根据帕洛阿尔托网络的危机情报主任莱恩·欧尔森(Ryan Olson)的说法,黑客入侵了Transmission网站,并更改了该软件的下载链接,使其同时包含了Transmission和勒索软件。欧尔森说,分析师是在病毒首次上传至该网站约4小时后发觉这个状况的。

Such attacks are more common on machines running Windows, which has far more users, and have grown increasingly common in the past six to 12 months, Mr. Olson said. But even though Apple has had a good record of keeping dangerous software off computers, the successful attack could decrease user confidence, he said.


“It’s important to be aware that nothing is 100 percent,” he said in a telephone interview. “And every time we find a new one of these, that’s just another signal that 100 percent is not possible.”


Apple revoked a certificate that allowed the software to be installed on Macs, according to Reuters, and Transmission removed the download link from its website on March 5, Palo Alto Networks said.


The ransomware, named KeRanger, would “sleep” for three days after being downloaded before encrypting the victim’s files, Mr. Olson said.

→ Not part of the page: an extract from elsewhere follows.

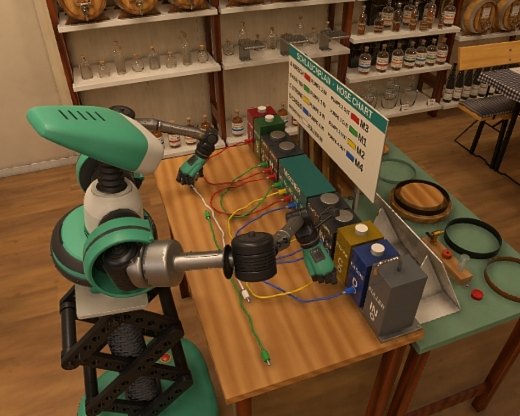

Such attacks have had destructive effects, largely because they often work. In February, a hospital in Los Angeles paid hackers $17,000 in Bitcoin after its computer system was down for over a week.


Computers running Windows are often infected when users click a malicious link in an email or one hidden in an advertisement. Once their machines are infected, users often have no choice but to meet the hackers’ demands.


Mac users have historically enjoyed more security from malicious applications, Mr. Olson said. “Apple has a lot of gates in the way to prevent that from being successful,” he said.


While Apple and Transmission responded quickly to limit the damage, the episode illustrates the value of backing up important files, Mr. Olson said. The effect of ransomware is much like a laptop falling into the river — the damage can be limited if your important files exist somewhere else, he said.